CM is not immune to deaths effect, as he has experienced that grief, time and time again, he admits. Yet somehow, maybe, he’s never allowed himself to accept the lessons? And so I said that to him.
Truly though, what lessons do we take with us after a death? Or, to the point, are there lessons at all?
There is always some reaction inherent in being alive, therefore death must have a resounding effect, no? As per Newton’s 3rd law, for every action, there is an equal and opposite reaction.
Yes, I know Mom, this isn’t new.
Maybe more of a reminder really. Or, perhaps I’m just now absorbing what it means to grieve, and what changes that process inevitably has. Maybe we are supposed to grieve, as this strengthens us, provides us with new knowledge, and hardens our hearts a little. In the end, who we become is who will weather the storms ahead. We learn to make different choices, and eventually learn to truly, and honorably value our life, and how we finally choose to live it, changes.
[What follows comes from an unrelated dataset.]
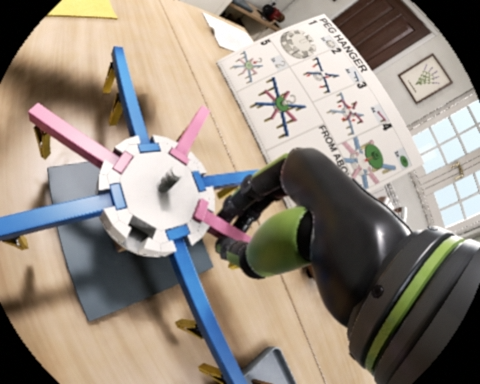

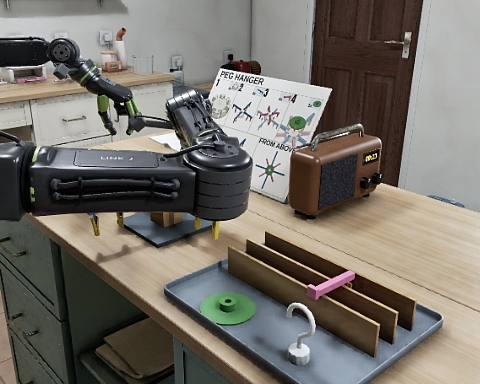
I guess that through grief we may choose to experience our own happiness, and at a higher pitch than before. We appreciate those moments more of joy. We capture them, and store them in our gunny sacs, to take with us on our journey.
That time of grief gives us a chance to look through all the other griefs, and see what remnants remain. We may than remove all the random bits, and losses that have now lost significance, can be taken out.
Mom, you know, for almost two decades you were the walking wounded. If we’re honest, you never got over Grandma’s death. You grieved till the end. That I can not do, because I have learned what death teaches us about living.